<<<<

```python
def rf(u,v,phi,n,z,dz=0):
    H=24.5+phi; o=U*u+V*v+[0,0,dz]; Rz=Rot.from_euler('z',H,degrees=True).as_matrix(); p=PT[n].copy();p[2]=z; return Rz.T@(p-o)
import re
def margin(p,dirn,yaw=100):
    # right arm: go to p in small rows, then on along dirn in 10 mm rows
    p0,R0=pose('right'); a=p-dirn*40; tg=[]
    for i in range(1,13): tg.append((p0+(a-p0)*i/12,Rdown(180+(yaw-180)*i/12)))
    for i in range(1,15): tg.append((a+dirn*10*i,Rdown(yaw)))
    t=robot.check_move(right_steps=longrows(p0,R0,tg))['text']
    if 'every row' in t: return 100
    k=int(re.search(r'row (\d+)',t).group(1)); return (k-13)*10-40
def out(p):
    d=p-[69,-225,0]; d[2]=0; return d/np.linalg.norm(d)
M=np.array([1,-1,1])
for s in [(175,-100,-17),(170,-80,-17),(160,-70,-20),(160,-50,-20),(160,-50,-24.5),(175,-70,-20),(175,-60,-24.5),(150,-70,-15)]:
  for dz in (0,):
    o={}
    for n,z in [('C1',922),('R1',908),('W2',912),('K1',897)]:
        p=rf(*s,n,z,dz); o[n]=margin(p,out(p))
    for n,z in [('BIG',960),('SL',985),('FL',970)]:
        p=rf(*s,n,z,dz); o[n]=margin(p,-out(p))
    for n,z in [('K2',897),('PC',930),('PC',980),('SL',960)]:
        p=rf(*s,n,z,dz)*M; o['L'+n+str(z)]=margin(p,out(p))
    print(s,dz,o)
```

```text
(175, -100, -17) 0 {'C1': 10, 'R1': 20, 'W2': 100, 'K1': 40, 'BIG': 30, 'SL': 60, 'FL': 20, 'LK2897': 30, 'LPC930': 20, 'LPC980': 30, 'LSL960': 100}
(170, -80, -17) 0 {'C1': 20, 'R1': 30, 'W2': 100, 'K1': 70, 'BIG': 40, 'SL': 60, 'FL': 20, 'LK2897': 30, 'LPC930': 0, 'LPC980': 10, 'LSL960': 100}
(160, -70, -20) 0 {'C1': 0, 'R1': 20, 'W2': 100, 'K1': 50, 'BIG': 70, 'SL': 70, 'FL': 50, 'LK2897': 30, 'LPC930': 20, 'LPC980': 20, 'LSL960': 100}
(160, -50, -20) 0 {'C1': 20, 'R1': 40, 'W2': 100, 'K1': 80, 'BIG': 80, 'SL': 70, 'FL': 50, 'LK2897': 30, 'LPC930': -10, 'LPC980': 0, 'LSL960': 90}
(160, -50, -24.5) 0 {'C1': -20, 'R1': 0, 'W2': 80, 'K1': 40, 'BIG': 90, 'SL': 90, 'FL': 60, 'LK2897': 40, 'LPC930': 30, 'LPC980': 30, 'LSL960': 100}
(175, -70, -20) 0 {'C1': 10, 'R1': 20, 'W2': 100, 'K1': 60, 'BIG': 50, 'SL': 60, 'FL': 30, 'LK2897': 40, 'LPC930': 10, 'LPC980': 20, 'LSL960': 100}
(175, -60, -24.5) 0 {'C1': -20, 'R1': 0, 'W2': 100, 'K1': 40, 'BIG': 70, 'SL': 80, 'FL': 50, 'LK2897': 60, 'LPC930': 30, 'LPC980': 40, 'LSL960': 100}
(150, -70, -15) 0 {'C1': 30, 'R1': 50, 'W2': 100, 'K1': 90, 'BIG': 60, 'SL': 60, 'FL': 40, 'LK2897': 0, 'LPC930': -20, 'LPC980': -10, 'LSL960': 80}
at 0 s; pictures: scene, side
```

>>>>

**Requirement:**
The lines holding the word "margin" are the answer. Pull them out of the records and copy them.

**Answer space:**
def margin(p,dirn,yaw=100):
        p=rf(*s,n,z,dz); o[n]=margin(p,out(p))
        p=rf(*s,n,z,dz); o[n]=margin(p,-out(p))
        p=rf(*s,n,z,dz)*M; o['L'+n+str(z)]=margin(p,out(p))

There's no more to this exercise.